Why? In Norway, Rognum, together with pediatrician and neuroscientist Ol Diedrik Saugstad, came up with the theory of the “fatal triangle”, which they defined as “a vulnerable period after birth, some genetic predisposition and a trigger event”. In the US around the same time, a team led by Goldstein and Hannah Kinney of Boston Children’s Hospital came up with a similar idea: the “triple risk model”.

The latter designation has become popular, and it is this theory that is now the leading explanation among SIDS researchers.

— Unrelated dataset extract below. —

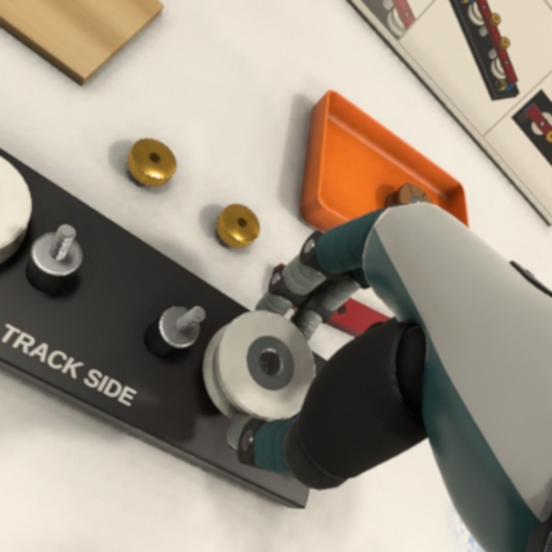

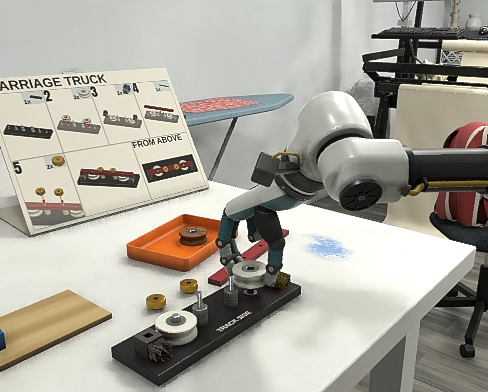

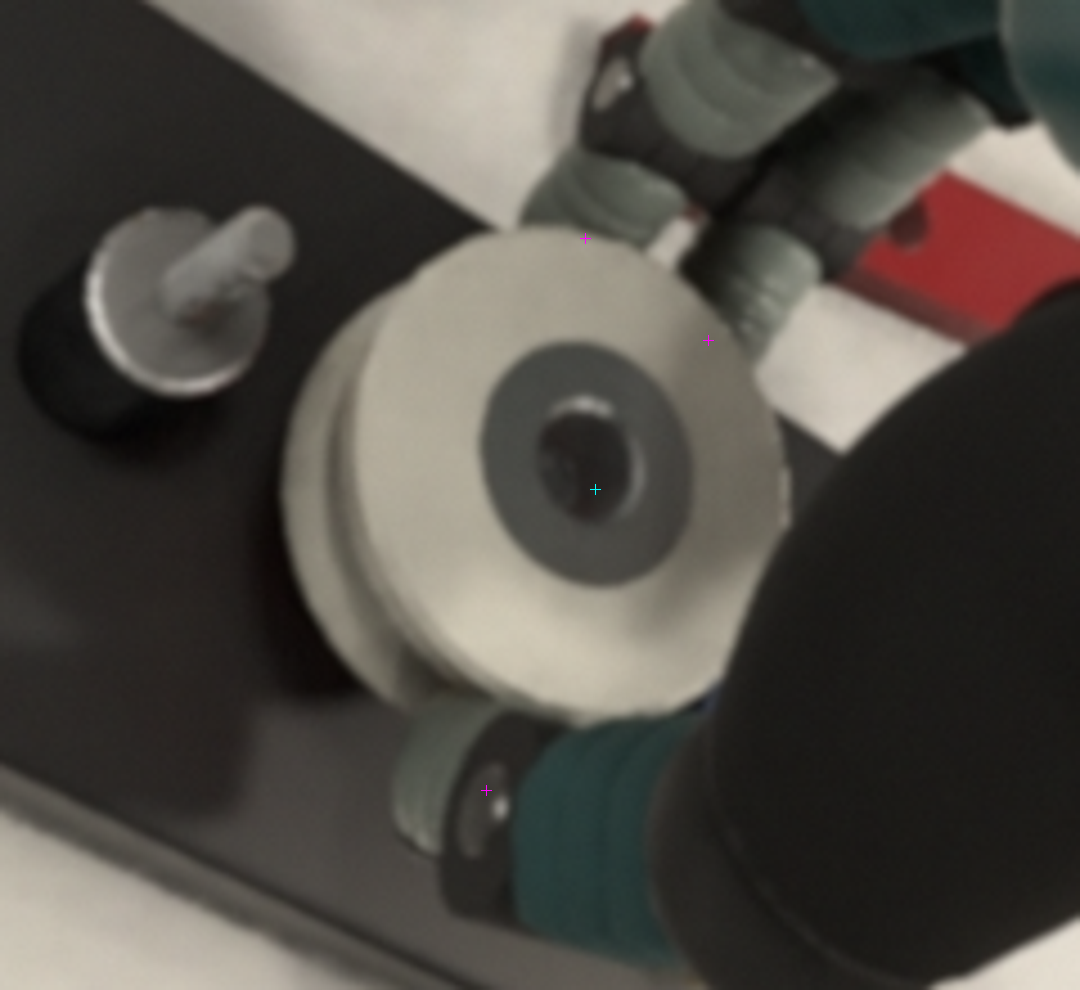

It gets to the heart of what scientists have suspected since at least the 1970s: SIDS is not caused by a single event, but by several factors coming together. “There’s not just one reason,” says Goldstein. “We put it more in the category of expressing a rare undiagnosed disease where at least part of the time, at initial presentation, it is incompatible with survival.”

Rognum noted that the period of greatest risk for dying from SIDS, between the second and fifth months after birth, is also a time when the immune system is developing rapidly. “When something develops very quickly, it’s also unstable,” he says. It is a vulnerable period after birth. The trigger can be a seasonal respiratory infection or a tendency to sleep, or both together—a pairing that increases the risk of SIDS by 29 times.

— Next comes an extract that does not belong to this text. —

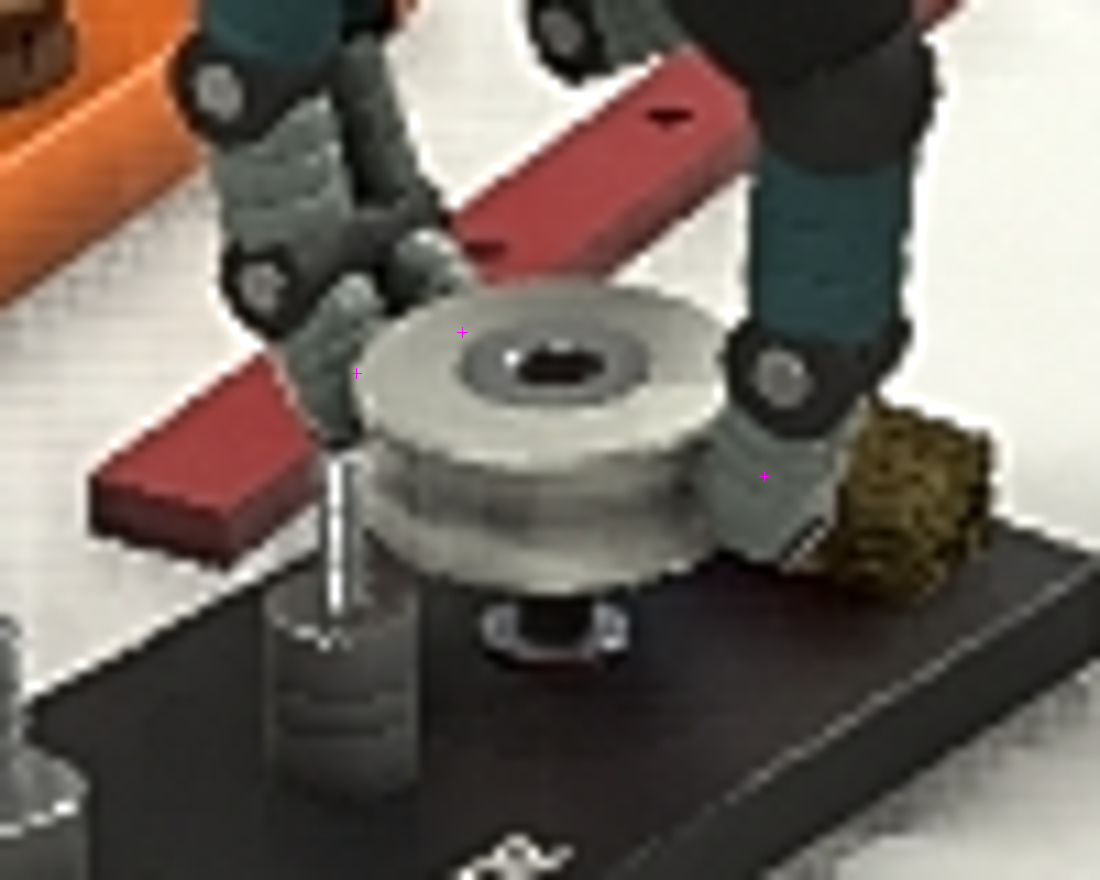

However, what the “predisposition” is may be the most enduring puzzle at the heart of SIDS. In recent years, however, this aspect has also become less of a mystery.

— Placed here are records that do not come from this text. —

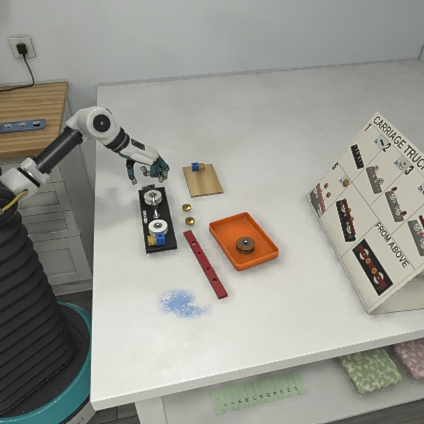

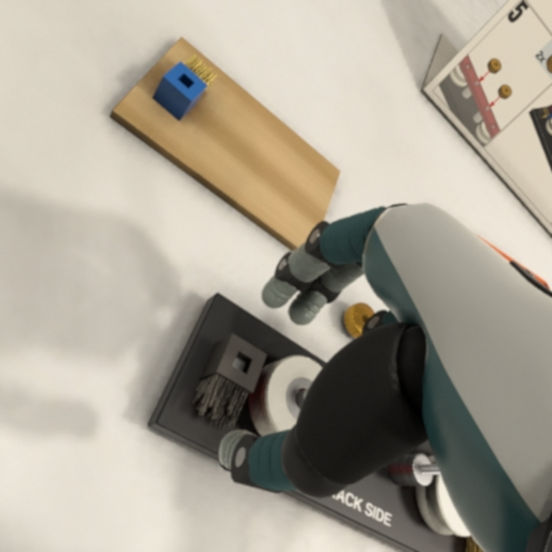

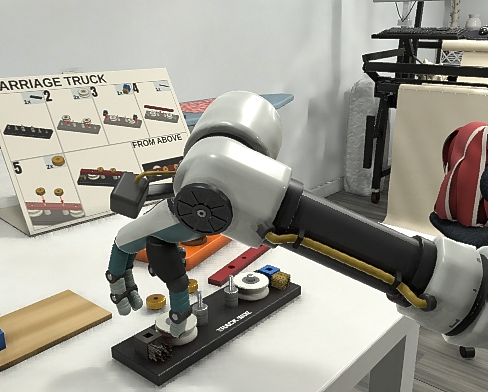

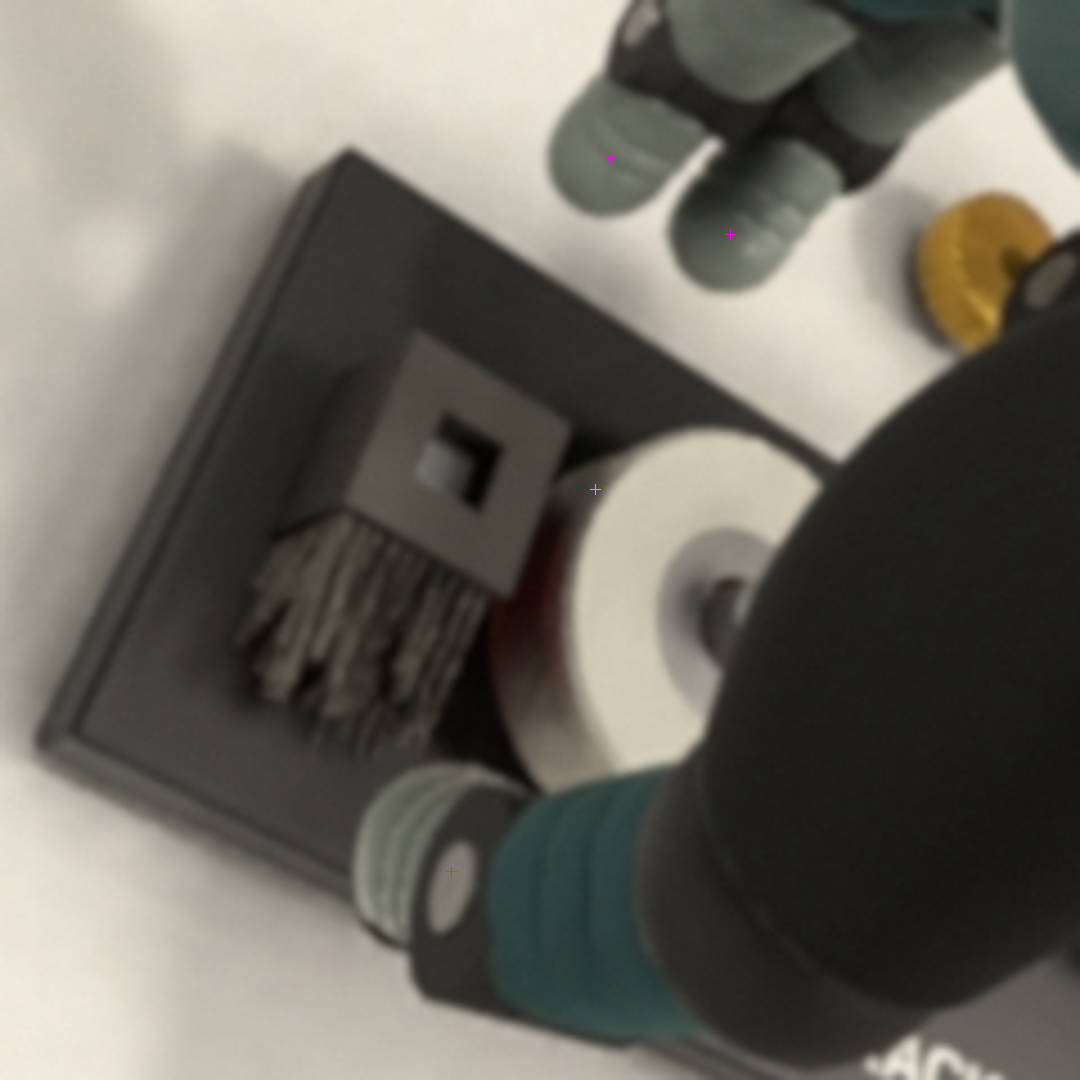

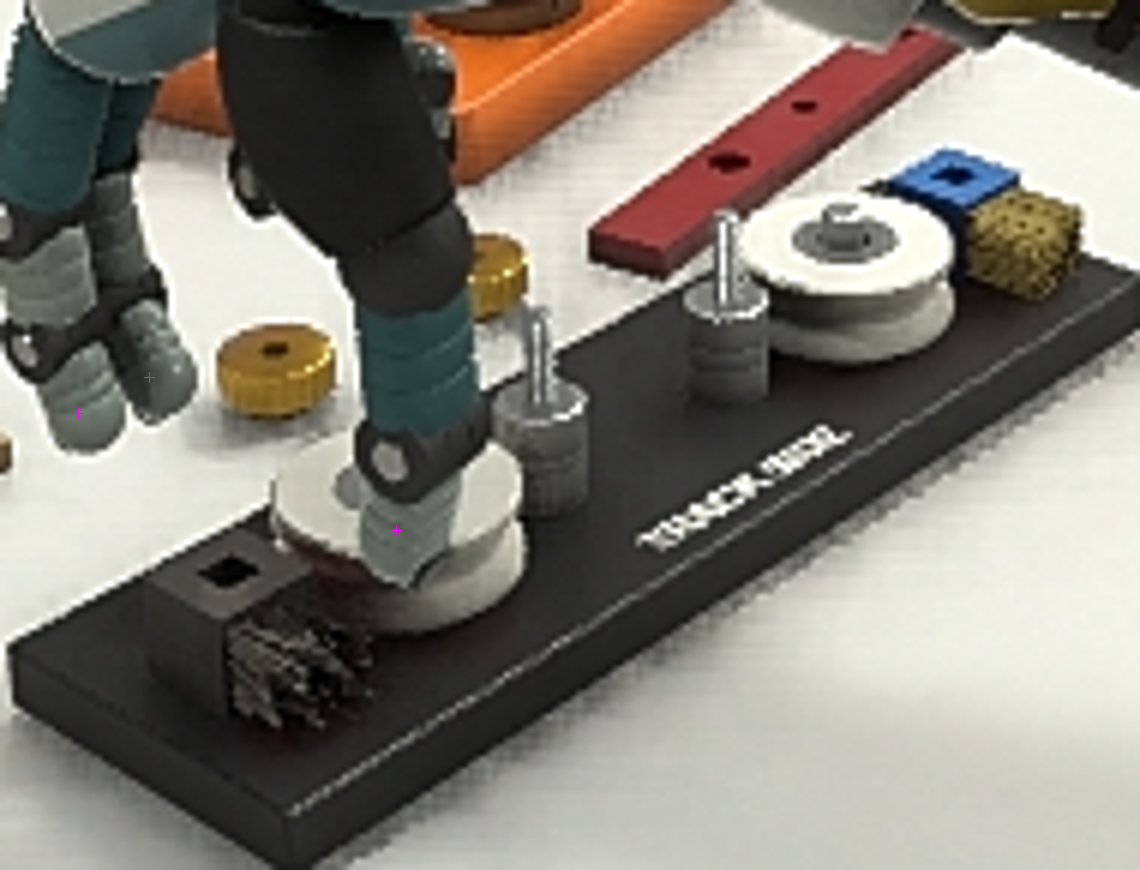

Researchers, including Kinney, thought it might be a problem with the serotonergic system — neurotransmitters centered in the brainstem that regulate a number of automatic processes, including sleep and breathing. Over the past 20 years, Kinney’s team has refined their hypothesis through multiple studies. In particular, elevation of serotonin (5-HT) in the blood is a biomarker for SIDS in about 30% of cases. And their findings were confirmed by other teams. One study of autopsies, for example, found that serotonin levels were 26% lower in SIDS cases than in healthy babies—a biomarker discovered before Harrington’s finding.

Similarly, Rognum thought the genetic element might be due to variants, or polymorphisms, in the genes that make interleukins — which can be either anti-inflammatory or pro-inflammatory molecules. They are usually produced in response to damage caused by infection or injury, so variants in these genes can make this part of the immune response weaker or stronger than it should be.

“We found in the cerebral spinal fluid that SIDS cases had significantly higher levels of interleukin-6.” It’s the interleukin that gives us a fever,” says Rognum. “Half of SIDS cases have levels in the same range as children who died of meningitis and septicemia without having those illnesses.